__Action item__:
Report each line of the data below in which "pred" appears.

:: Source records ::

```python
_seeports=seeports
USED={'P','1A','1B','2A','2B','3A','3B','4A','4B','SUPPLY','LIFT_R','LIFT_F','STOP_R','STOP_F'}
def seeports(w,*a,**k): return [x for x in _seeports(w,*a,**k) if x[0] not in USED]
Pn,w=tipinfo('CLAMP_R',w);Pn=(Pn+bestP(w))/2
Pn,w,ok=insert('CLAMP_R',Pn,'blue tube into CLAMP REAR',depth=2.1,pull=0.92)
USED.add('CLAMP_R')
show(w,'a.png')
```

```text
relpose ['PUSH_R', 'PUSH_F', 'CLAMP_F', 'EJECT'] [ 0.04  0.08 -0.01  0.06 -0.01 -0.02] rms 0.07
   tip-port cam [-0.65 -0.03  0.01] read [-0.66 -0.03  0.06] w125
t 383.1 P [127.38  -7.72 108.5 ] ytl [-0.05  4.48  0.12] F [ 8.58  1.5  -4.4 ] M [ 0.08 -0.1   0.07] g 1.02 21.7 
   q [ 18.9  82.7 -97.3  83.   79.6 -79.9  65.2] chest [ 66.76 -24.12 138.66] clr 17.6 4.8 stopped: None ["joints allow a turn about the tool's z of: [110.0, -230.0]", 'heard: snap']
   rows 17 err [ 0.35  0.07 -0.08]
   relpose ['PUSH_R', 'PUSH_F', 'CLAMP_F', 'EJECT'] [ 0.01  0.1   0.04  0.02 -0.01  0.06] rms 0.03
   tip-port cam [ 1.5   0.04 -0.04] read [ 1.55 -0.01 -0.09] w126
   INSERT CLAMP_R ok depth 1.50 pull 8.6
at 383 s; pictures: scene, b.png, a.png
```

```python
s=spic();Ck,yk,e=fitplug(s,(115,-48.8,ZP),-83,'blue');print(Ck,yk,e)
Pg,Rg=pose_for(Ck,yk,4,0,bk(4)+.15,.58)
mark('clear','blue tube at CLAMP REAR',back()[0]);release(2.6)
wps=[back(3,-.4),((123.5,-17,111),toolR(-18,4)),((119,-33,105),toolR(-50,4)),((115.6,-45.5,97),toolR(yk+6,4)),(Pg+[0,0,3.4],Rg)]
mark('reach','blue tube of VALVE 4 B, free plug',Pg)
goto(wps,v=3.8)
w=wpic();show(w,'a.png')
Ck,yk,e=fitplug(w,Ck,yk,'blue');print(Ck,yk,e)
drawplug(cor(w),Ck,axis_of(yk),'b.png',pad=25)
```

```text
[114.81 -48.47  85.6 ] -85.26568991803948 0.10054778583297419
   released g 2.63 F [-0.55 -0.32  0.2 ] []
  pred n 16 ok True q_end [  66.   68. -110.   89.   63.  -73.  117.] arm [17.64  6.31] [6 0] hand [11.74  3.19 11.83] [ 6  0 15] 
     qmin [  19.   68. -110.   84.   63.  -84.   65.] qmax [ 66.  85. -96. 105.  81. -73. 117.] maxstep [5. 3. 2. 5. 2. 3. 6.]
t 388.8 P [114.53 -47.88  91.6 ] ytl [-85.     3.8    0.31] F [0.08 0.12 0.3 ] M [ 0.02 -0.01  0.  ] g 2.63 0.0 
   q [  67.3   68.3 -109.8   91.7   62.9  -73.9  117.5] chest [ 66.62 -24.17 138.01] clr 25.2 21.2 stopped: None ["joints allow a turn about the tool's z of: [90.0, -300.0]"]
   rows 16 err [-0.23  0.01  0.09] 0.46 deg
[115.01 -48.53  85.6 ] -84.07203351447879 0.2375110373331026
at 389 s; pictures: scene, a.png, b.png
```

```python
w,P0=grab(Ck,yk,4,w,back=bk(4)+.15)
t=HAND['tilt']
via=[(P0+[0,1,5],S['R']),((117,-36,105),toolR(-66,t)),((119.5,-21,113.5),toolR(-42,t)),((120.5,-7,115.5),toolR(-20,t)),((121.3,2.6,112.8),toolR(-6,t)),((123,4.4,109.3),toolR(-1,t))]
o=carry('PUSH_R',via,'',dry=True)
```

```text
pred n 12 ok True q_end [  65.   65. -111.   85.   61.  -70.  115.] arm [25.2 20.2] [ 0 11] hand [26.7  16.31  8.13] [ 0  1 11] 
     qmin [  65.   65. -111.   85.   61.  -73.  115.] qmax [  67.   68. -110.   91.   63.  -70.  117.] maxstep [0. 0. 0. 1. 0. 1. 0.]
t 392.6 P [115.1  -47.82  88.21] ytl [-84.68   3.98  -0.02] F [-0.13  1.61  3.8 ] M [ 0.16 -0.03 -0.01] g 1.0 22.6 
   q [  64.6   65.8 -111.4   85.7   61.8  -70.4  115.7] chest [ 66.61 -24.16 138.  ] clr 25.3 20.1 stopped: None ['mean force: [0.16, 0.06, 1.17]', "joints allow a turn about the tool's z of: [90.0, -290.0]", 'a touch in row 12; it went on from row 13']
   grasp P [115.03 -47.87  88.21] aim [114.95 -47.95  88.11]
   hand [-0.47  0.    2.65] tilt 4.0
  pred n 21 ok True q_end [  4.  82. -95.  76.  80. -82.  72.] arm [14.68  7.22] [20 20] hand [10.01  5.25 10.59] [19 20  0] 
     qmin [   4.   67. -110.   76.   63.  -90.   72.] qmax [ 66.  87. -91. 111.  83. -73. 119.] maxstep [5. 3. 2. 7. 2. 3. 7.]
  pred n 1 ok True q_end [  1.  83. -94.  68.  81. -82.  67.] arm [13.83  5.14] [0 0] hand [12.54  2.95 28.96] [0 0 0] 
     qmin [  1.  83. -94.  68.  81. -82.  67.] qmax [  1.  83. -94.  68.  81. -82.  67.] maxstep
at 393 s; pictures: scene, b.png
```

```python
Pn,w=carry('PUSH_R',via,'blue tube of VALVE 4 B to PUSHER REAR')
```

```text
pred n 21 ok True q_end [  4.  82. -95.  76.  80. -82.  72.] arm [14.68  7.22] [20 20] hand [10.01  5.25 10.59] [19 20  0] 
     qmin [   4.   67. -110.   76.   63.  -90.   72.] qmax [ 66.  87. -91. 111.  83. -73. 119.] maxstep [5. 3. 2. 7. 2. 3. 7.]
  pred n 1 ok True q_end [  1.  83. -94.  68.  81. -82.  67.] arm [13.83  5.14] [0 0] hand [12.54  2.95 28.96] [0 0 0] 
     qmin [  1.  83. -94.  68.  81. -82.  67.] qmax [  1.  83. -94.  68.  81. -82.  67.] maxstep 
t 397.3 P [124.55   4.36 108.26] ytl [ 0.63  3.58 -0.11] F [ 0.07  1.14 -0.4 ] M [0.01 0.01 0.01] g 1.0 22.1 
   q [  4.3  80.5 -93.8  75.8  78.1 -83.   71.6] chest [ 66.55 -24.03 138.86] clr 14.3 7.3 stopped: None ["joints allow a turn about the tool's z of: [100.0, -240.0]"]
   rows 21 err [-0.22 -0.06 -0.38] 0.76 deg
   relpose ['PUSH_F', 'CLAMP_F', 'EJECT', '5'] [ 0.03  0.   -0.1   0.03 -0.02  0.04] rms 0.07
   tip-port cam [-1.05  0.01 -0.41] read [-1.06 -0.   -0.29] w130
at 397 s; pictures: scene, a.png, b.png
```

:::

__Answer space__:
  pred n 16 ok True q_end [  66.   68. -110.   89.   63.  -73.  117.] arm [17.64  6.31] [6 0] hand [11.74  3.19 11.83] [ 6  0 15] 
pred n 12 ok True q_end [  65.   65. -111.   85.   61.  -70.  115.] arm [25.2 20.2] [ 0 11] hand [26.7  16.31  8.13] [ 0  1 11] 
  pred n 21 ok True q_end [  4.  82. -95.  76.  80. -82.  72.] arm [14.68  7.22] [20 20] hand [10.01  5.25 10.59] [19 20  0] 
  pred n 1 ok True q_end [  1.  83. -94.  68.  81. -82.  67.] arm [13.83  5.14] [0 0] hand [12.54  2.95 28.96] [0 0 0] 
pred n 21 ok True q_end [  4.  82. -95.  76.  80. -82.  72.] arm [14.68  7.22] [20 20] hand [10.01  5.25 10.59] [19 20  0] 
  pred n 1 ok True q_end [  1.  83. -94.  68.  81. -82.  67.] arm [13.83  5.14] [0 0] hand [12.54  2.95 28.96] [0 0 0] 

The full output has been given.